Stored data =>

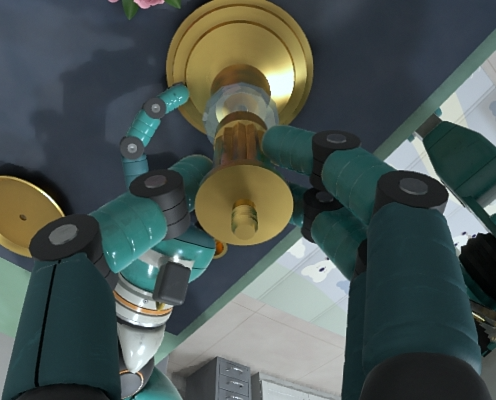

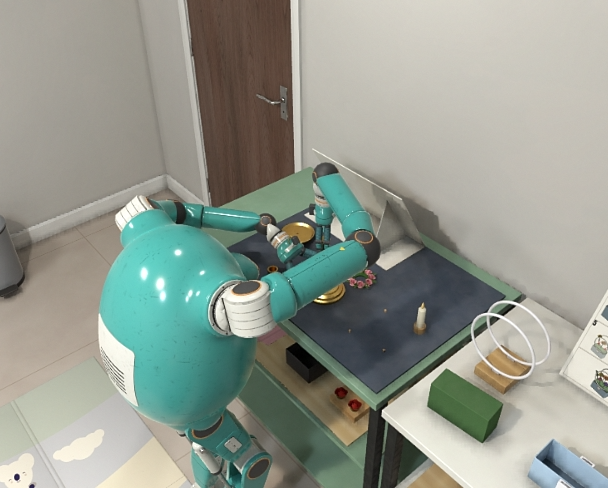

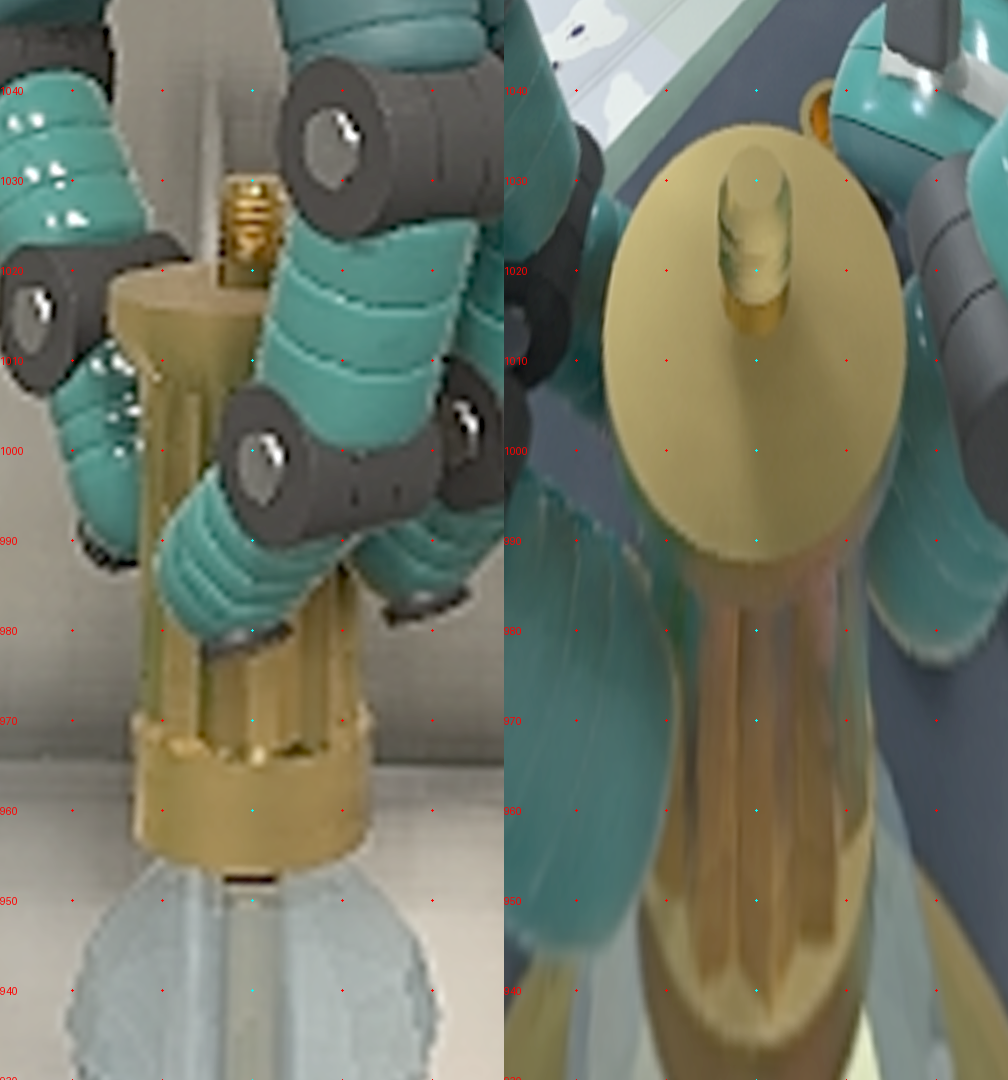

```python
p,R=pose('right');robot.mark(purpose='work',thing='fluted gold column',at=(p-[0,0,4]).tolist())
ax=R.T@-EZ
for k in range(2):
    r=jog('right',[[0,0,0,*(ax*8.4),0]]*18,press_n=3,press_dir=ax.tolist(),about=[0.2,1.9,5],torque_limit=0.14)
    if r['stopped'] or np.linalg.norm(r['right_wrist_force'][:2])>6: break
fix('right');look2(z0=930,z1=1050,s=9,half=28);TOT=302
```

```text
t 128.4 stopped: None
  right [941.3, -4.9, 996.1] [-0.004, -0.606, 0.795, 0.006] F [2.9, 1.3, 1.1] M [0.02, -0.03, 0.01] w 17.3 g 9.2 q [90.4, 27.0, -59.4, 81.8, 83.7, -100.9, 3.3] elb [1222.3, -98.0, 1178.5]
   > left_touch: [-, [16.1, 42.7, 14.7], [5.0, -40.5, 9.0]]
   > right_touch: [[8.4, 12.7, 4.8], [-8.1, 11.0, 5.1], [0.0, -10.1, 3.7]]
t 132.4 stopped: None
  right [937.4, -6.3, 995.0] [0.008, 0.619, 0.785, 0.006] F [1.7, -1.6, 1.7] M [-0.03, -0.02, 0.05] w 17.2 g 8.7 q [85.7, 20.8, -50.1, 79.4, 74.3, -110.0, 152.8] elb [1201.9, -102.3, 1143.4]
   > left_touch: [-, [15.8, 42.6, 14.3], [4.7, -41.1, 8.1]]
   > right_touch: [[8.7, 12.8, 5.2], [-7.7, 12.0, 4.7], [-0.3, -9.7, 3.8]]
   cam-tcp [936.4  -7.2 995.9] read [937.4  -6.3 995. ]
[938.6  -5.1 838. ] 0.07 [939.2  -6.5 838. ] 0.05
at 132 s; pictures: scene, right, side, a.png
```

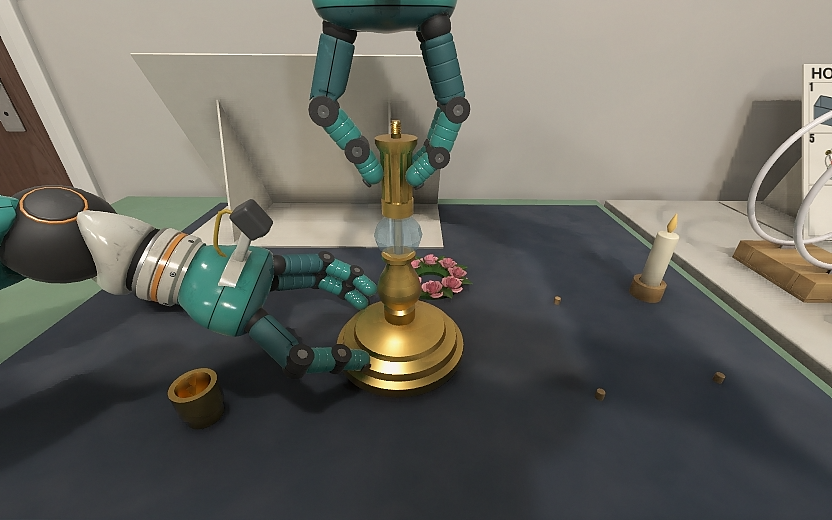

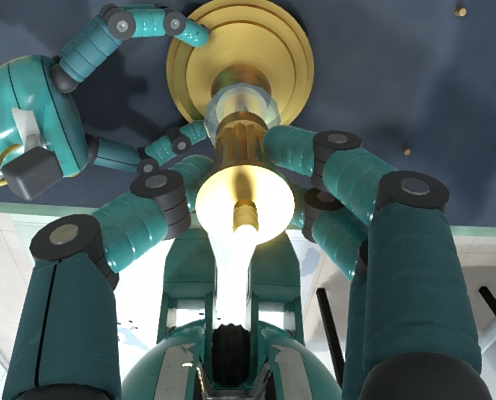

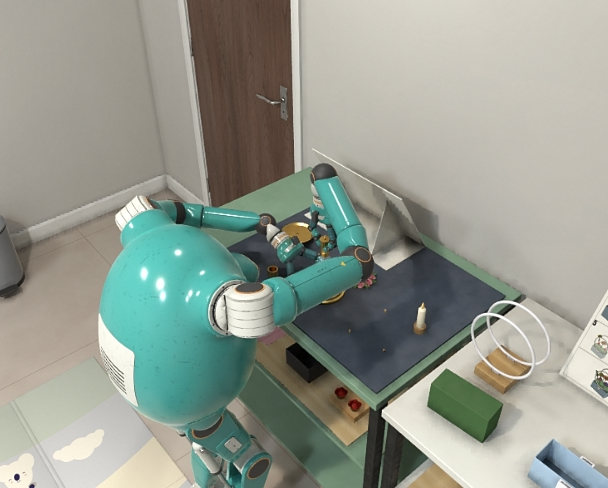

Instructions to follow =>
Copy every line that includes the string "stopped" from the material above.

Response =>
    if r['stopped'] or np.linalg.norm(r['right_wrist_force'][:2])>6: break
t 128.4 stopped: None
t 132.4 stopped: None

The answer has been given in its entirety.